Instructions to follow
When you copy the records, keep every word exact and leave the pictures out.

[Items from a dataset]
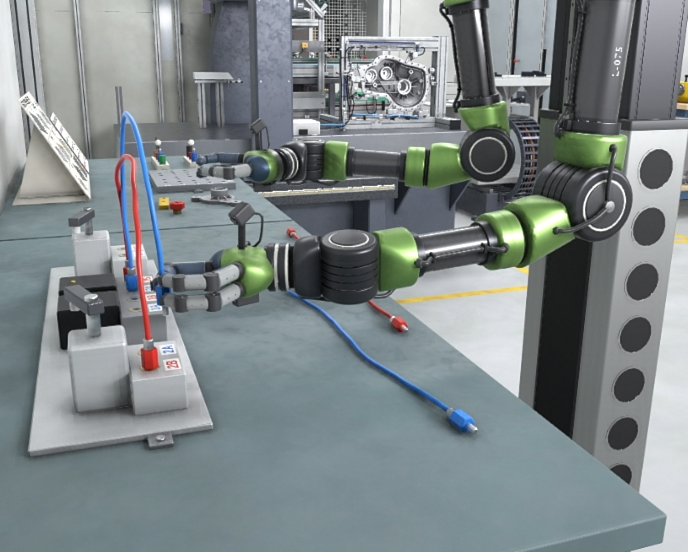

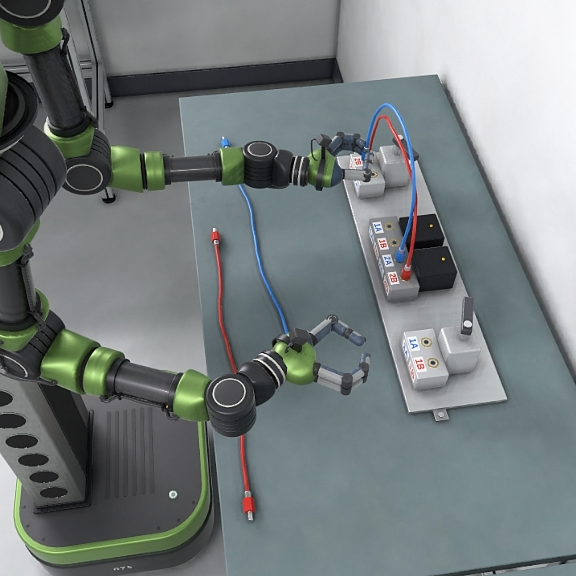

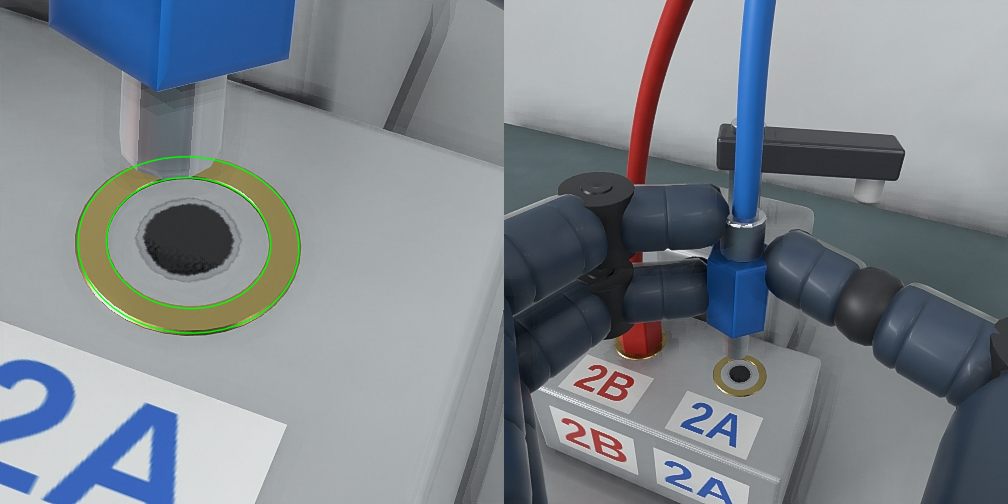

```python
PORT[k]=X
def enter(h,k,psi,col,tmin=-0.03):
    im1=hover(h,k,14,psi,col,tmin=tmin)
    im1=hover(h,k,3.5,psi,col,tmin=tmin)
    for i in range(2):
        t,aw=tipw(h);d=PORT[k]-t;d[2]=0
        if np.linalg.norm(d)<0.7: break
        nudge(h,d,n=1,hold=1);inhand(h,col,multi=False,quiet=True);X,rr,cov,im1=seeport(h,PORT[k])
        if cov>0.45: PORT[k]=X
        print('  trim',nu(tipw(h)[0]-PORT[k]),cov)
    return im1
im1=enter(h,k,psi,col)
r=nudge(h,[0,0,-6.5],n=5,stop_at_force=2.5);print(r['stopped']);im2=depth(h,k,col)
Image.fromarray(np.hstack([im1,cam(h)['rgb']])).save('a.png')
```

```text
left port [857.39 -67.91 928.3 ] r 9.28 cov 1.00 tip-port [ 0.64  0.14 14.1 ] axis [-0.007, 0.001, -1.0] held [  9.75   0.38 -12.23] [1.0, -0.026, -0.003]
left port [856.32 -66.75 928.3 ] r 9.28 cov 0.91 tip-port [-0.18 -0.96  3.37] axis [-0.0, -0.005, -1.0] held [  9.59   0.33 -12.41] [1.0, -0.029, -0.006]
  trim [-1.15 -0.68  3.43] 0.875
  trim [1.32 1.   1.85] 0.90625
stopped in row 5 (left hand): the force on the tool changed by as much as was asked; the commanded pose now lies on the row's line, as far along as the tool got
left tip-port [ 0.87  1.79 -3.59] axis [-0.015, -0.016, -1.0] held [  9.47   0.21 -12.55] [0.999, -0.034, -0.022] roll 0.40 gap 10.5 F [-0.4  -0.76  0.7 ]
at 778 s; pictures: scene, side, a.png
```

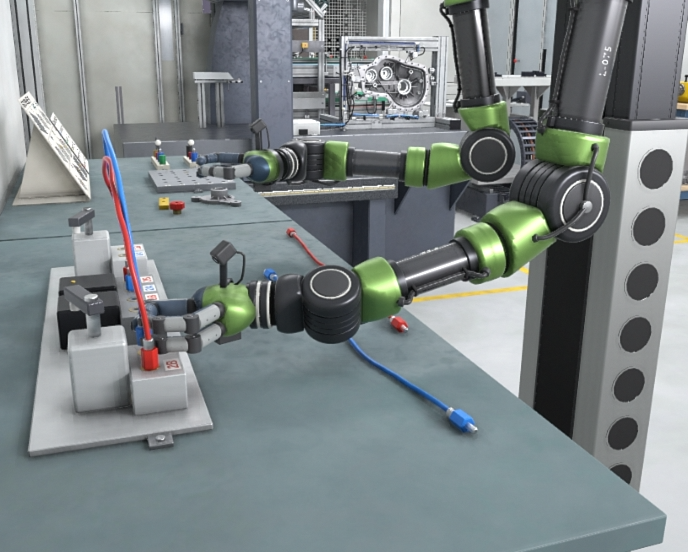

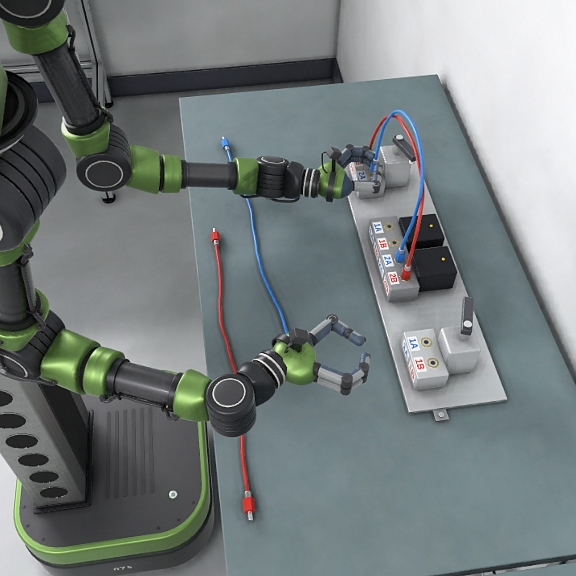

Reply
```python
PORT[k]=X
def enter(h,k,psi,col,tmin=-0.03):
    im1=hover(h,k,14,psi,col,tmin=tmin)
    im1=hover(h,k,3.5,psi,col,tmin=tmin)
    for i in range(2):
        t,aw=tipw(h);d=PORT[k]-t;d[2]=0
        if np.linalg.norm(d)<0.7: break
        nudge(h,d,n=1,hold=1);inhand(h,col,multi=False,quiet=True);X,rr,cov,im1=seeport(h,PORT[k])
        if cov>0.45: PORT[k]=X
        print('  trim',nu(tipw(h)[0]-PORT[k]),cov)
    return im1
im1=enter(h,k,psi,col)
r=nudge(h,[0,0,-6.5],n=5,stop_at_force=2.5);print(r['stopped']);im2=depth(h,k,col)
Image.fromarray(np.hstack([im1,cam(h)['rgb']])).save('a.png')
```

```text
left port [857.39 -67.91 928.3 ] r 9.28 cov 1.00 tip-port [ 0.64  0.14 14.1 ] axis [-0.007, 0.001, -1.0] held [  9.75   0.38 -12.23] [1.0, -0.026, -0.003]
left port [856.32 -66.75 928.3 ] r 9.28 cov 0.91 tip-port [-0.18 -0.96  3.37] axis [-0.0, -0.005, -1.0] held [  9.59   0.33 -12.41] [1.0, -0.029, -0.006]
  trim [-1.15 -0.68  3.43] 0.875
  trim [1.32 1.   1.85] 0.90625
stopped in row 5 (left hand): the force on the tool changed by as much as was asked; the commanded pose now lies on the row's line, as far along as the tool got
left tip-port [ 0.87  1.79 -3.59] axis [-0.015, -0.016, -1.0] held [  9.47   0.21 -12.55] [0.999, -0.034, -0.022] roll 0.40 gap 10.5 F [-0.4  -0.76  0.7 ]
at 778 s; pictures: scene, side, a.png
```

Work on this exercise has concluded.